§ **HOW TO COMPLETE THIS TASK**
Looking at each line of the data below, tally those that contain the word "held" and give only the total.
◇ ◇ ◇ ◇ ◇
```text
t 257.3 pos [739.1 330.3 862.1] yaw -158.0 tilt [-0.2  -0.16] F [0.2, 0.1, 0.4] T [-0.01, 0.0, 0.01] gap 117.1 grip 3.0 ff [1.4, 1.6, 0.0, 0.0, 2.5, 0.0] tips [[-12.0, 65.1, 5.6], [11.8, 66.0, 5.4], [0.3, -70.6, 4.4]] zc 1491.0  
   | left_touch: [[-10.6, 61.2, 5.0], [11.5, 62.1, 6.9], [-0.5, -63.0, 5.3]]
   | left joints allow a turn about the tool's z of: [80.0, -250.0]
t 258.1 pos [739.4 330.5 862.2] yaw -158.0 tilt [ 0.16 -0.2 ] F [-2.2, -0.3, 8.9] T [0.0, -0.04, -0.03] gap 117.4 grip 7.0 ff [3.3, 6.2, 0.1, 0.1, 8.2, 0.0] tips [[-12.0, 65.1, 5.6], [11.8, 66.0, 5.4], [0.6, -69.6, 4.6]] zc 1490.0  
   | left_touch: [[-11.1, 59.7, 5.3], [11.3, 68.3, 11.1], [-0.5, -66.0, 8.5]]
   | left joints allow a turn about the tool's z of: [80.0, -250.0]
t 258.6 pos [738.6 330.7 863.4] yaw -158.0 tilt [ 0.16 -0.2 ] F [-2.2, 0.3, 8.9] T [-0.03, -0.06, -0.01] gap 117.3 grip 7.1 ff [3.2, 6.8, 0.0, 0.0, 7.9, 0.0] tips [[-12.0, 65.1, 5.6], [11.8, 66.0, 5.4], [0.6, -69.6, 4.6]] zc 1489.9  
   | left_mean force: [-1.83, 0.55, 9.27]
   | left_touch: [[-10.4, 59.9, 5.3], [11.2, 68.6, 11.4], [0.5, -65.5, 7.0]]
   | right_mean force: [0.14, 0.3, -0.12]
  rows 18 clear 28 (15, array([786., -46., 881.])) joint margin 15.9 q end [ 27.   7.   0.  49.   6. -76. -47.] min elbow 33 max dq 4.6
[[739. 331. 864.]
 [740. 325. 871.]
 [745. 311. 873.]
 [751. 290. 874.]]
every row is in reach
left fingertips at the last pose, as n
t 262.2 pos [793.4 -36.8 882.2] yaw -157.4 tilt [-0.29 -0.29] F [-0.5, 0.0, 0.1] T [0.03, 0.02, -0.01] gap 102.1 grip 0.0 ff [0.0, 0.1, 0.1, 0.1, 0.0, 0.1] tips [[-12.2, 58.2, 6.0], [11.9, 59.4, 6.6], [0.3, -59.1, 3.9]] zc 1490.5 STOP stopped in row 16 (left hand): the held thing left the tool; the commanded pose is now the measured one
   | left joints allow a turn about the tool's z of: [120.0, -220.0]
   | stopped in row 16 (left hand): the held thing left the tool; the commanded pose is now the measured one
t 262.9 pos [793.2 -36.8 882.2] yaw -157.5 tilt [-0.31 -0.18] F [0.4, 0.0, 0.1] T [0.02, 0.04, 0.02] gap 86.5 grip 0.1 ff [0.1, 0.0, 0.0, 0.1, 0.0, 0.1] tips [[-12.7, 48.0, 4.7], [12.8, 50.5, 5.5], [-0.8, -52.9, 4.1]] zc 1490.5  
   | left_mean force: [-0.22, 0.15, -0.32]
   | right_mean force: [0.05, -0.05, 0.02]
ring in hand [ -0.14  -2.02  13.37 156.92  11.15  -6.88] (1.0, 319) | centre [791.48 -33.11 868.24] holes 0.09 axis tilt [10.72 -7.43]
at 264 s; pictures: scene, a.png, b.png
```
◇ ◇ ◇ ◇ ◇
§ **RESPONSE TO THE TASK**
2